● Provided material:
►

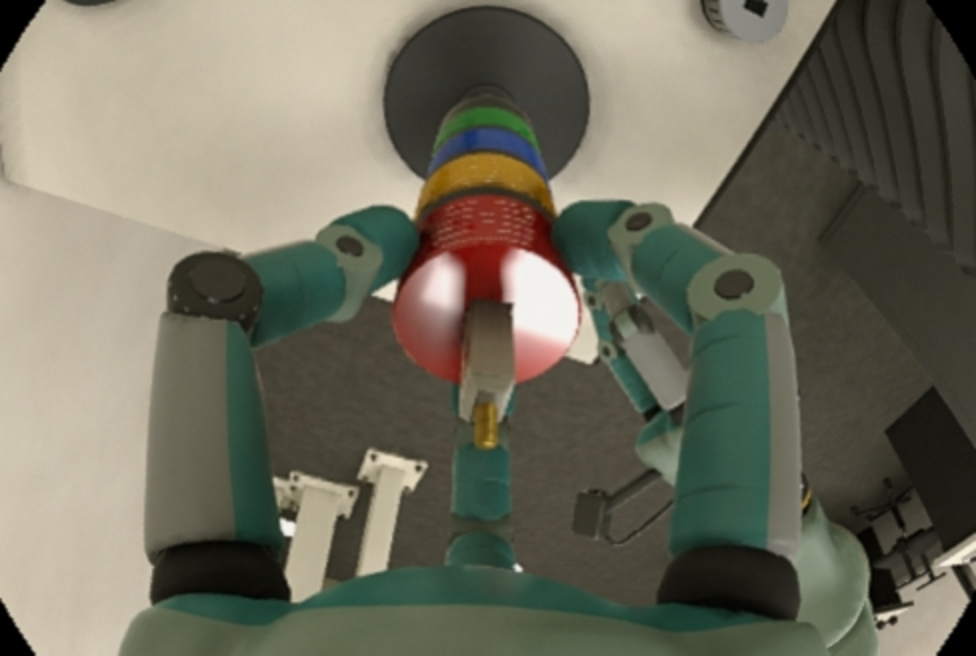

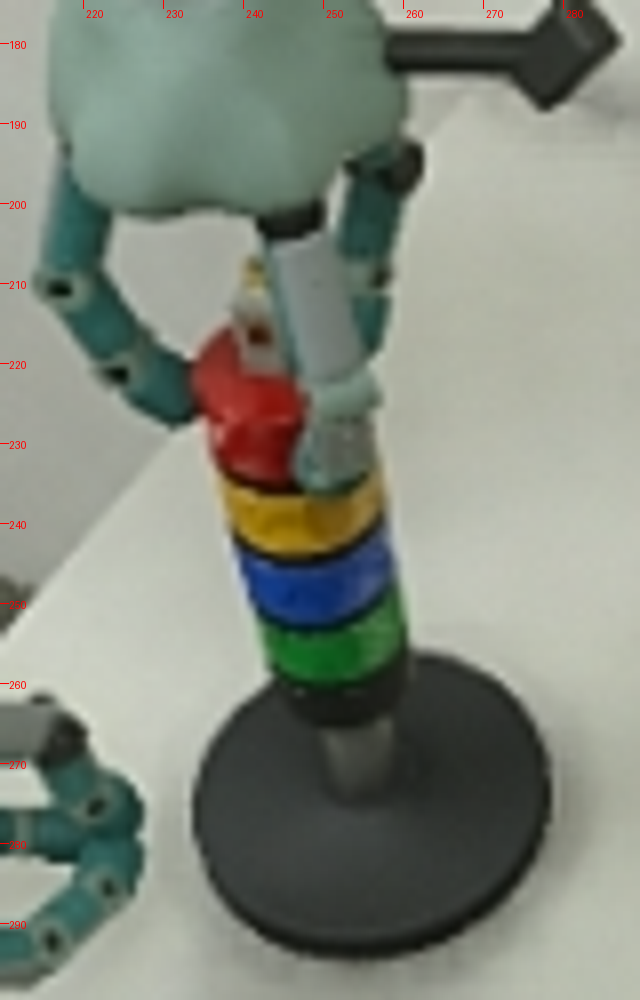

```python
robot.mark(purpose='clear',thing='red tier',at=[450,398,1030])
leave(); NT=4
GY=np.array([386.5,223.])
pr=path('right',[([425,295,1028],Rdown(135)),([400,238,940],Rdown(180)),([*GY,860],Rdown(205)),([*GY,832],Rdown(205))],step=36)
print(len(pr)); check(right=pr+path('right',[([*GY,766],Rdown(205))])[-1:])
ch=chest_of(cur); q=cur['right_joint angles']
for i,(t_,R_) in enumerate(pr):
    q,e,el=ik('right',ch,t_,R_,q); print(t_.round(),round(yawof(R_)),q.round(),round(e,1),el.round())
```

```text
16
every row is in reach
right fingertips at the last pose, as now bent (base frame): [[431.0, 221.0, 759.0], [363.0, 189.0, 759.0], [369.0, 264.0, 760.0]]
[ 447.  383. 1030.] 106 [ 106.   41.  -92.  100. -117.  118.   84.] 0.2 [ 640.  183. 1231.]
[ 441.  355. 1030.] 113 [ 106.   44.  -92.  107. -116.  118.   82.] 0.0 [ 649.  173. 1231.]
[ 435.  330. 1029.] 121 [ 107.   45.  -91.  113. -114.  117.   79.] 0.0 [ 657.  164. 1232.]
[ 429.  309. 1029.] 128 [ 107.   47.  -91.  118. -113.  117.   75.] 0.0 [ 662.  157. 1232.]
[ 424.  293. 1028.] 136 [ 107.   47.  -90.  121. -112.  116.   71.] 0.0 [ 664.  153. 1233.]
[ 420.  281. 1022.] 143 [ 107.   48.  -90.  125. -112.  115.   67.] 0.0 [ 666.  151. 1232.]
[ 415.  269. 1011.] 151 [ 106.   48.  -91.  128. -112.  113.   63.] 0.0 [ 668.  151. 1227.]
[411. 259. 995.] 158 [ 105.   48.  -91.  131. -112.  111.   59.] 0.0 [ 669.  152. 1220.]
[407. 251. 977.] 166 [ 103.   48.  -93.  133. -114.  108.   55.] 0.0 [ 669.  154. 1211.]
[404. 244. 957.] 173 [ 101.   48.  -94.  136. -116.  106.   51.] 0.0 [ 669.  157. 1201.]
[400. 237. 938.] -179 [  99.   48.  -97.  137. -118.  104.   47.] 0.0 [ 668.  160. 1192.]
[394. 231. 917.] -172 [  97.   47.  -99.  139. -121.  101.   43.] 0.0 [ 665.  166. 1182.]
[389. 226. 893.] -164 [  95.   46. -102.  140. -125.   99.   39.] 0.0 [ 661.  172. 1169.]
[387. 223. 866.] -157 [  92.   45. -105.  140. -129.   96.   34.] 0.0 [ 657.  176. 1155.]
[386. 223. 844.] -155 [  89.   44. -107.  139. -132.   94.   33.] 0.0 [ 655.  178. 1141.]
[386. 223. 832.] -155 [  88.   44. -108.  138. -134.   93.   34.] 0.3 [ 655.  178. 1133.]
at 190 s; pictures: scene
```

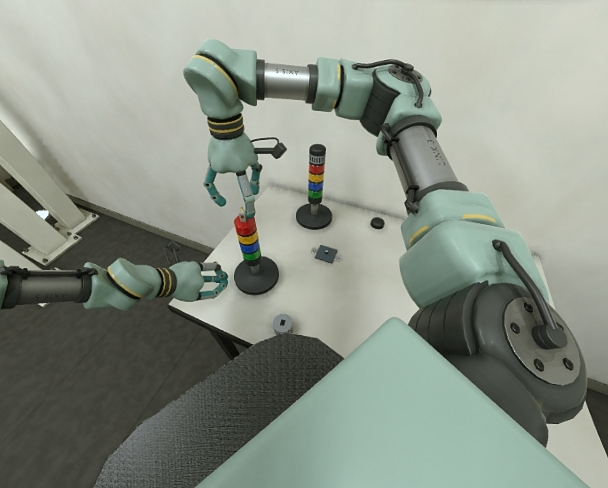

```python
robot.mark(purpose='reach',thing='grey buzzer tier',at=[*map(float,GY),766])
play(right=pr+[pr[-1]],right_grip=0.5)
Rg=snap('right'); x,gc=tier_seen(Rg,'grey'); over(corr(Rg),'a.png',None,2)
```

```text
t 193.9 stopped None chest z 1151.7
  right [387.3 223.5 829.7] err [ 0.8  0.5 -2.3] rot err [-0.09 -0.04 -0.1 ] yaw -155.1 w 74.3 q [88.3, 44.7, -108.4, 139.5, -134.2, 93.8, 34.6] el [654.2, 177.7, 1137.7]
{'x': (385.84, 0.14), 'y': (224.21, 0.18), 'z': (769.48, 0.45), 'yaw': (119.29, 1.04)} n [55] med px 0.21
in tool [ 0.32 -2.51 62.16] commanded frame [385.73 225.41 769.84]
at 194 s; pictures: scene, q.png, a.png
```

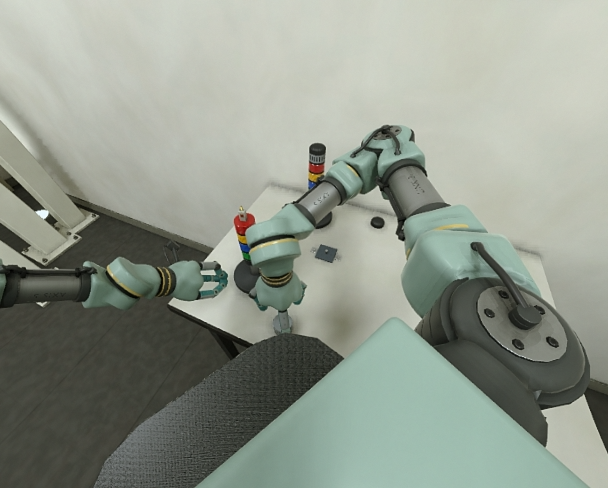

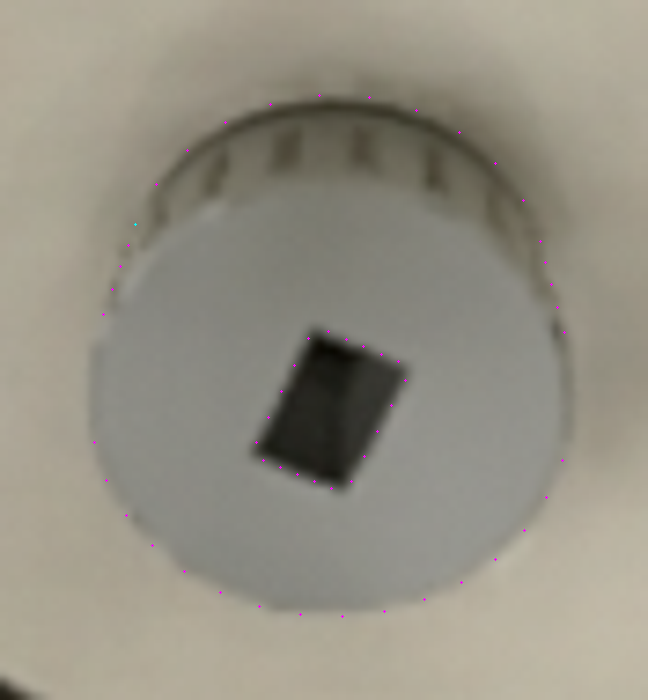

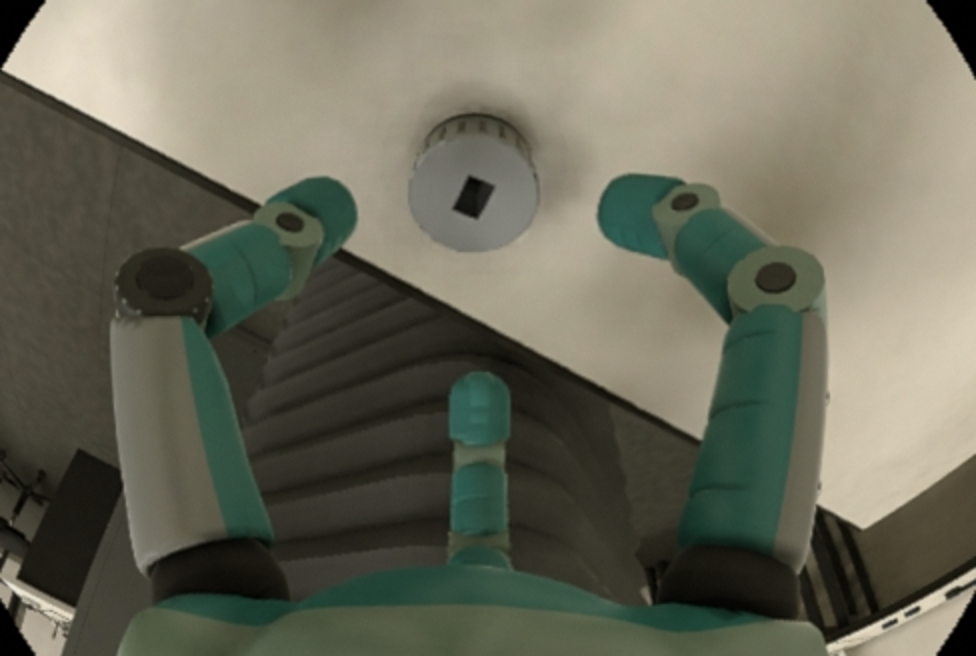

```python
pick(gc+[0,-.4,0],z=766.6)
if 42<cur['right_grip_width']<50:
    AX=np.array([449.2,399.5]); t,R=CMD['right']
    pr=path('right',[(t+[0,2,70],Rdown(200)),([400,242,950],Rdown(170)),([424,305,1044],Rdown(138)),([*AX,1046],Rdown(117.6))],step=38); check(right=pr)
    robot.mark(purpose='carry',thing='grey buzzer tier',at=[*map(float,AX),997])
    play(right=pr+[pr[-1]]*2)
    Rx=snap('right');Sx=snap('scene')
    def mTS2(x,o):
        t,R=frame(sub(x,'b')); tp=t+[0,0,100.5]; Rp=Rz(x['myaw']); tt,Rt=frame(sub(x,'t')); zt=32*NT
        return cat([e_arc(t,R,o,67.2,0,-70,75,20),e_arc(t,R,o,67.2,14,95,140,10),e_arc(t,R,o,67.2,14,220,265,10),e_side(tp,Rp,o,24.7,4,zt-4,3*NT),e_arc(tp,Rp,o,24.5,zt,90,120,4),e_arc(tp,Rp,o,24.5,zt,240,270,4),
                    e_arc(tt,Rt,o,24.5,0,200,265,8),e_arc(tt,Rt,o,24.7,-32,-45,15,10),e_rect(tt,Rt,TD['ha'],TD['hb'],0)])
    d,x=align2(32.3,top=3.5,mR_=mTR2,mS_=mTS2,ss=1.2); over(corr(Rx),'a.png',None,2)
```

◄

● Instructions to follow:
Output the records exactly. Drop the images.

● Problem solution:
```python
robot.mark(purpose='clear',thing='red tier',at=[450,398,1030])
leave(); NT=4
GY=np.array([386.5,223.])
pr=path('right',[([425,295,1028],Rdown(135)),([400,238,940],Rdown(180)),([*GY,860],Rdown(205)),([*GY,832],Rdown(205))],step=36)
print(len(pr)); check(right=pr+path('right',[([*GY,766],Rdown(205))])[-1:])
ch=chest_of(cur); q=cur['right_joint angles']
for i,(t_,R_) in enumerate(pr):
    q,e,el=ik('right',ch,t_,R_,q); print(t_.round(),round(yawof(R_)),q.round(),round(e,1),el.round())
```

```text
16
every row is in reach
right fingertips at the last pose, as now bent (base frame): [[431.0, 221.0, 759.0], [363.0, 189.0, 759.0], [369.0, 264.0, 760.0]]
[ 447.  383. 1030.] 106 [ 106.   41.  -92.  100. -117.  118.   84.] 0.2 [ 640.  183. 1231.]
[ 441.  355. 1030.] 113 [ 106.   44.  -92.  107. -116.  118.   82.] 0.0 [ 649.  173. 1231.]
[ 435.  330. 1029.] 121 [ 107.   45.  -91.  113. -114.  117.   79.] 0.0 [ 657.  164. 1232.]
[ 429.  309. 1029.] 128 [ 107.   47.  -91.  118. -113.  117.   75.] 0.0 [ 662.  157. 1232.]
[ 424.  293. 1028.] 136 [ 107.   47.  -90.  121. -112.  116.   71.] 0.0 [ 664.  153. 1233.]
[ 420.  281. 1022.] 143 [ 107.   48.  -90.  125. -112.  115.   67.] 0.0 [ 666.  151. 1232.]
[ 415.  269. 1011.] 151 [ 106.   48.  -91.  128. -112.  113.   63.] 0.0 [ 668.  151. 1227.]
[411. 259. 995.] 158 [ 105.   48.  -91.  131. -112.  111.   59.] 0.0 [ 669.  152. 1220.]
[407. 251. 977.] 166 [ 103.   48.  -93.  133. -114.  108.   55.] 0.0 [ 669.  154. 1211.]
[404. 244. 957.] 173 [ 101.   48.  -94.  136. -116.  106.   51.] 0.0 [ 669.  157. 1201.]
[400. 237. 938.] -179 [  99.   48.  -97.  137. -118.  104.   47.] 0.0 [ 668.  160. 1192.]
[394. 231. 917.] -172 [  97.   47.  -99.  139. -121.  101.   43.] 0.0 [ 665.  166. 1182.]
[389. 226. 893.] -164 [  95.   46. -102.  140. -125.   99.   39.] 0.0 [ 661.  172. 1169.]
[387. 223. 866.] -157 [  92.   45. -105.  140. -129.   96.   34.] 0.0 [ 657.  176. 1155.]
[386. 223. 844.] -155 [  89.   44. -107.  139. -132.   94.   33.] 0.0 [ 655.  178. 1141.]
[386. 223. 832.] -155 [  88.   44. -108.  138. -134.   93.   34.] 0.3 [ 655.  178. 1133.]
at 190 s; pictures: scene
```


```python
robot.mark(purpose='reach',thing='grey buzzer tier',at=[*map(float,GY),766])
play(right=pr+[pr[-1]],right_grip=0.5)
Rg=snap('right'); x,gc=tier_seen(Rg,'grey'); over(corr(Rg),'a.png',None,2)
```

```text
t 193.9 stopped None chest z 1151.7
  right [387.3 223.5 829.7] err [ 0.8  0.5 -2.3] rot err [-0.09 -0.04 -0.1 ] yaw -155.1 w 74.3 q [88.3, 44.7, -108.4, 139.5, -134.2, 93.8, 34.6] el [654.2, 177.7, 1137.7]
{'x': (385.84, 0.14), 'y': (224.21, 0.18), 'z': (769.48, 0.45), 'yaw': (119.29, 1.04)} n [55] med px 0.21
in tool [ 0.32 -2.51 62.16] commanded frame [385.73 225.41 769.84]
at 194 s; pictures: scene, q.png, a.png
```




```python
pick(gc+[0,-.4,0],z=766.6)
if 42<cur['right_grip_width']<50:
    AX=np.array([449.2,399.5]); t,R=CMD['right']
    pr=path('right',[(t+[0,2,70],Rdown(200)),([400,242,950],Rdown(170)),([424,305,1044],Rdown(138)),([*AX,1046],Rdown(117.6))],step=38); check(right=pr)
    robot.mark(purpose='carry',thing='grey buzzer tier',at=[*map(float,AX),997])
    play(right=pr+[pr[-1]]*2)
    Rx=snap('right');Sx=snap('scene')
    def mTS2(x,o):
        t,R=frame(sub(x,'b')); tp=t+[0,0,100.5]; Rp=Rz(x['myaw']); tt,Rt=frame(sub(x,'t')); zt=32*NT
        return cat([e_arc(t,R,o,67.2,0,-70,75,20),e_arc(t,R,o,67.2,14,95,140,10),e_arc(t,R,o,67.2,14,220,265,10),e_side(tp,Rp,o,24.7,4,zt-4,3*NT),e_arc(tp,Rp,o,24.5,zt,90,120,4),e_arc(tp,Rp,o,24.5,zt,240,270,4),
                    e_arc(tt,Rt,o,24.5,0,200,265,8),e_arc(tt,Rt,o,24.7,-32,-45,15,10),e_rect(tt,Rt,TD['ha'],TD['hb'],0)])
    d,x=align2(32.3,top=3.5,mR_=mTR2,mS_=mTS2,ss=1.2); over(corr(Rx),'a.png',None,2)
```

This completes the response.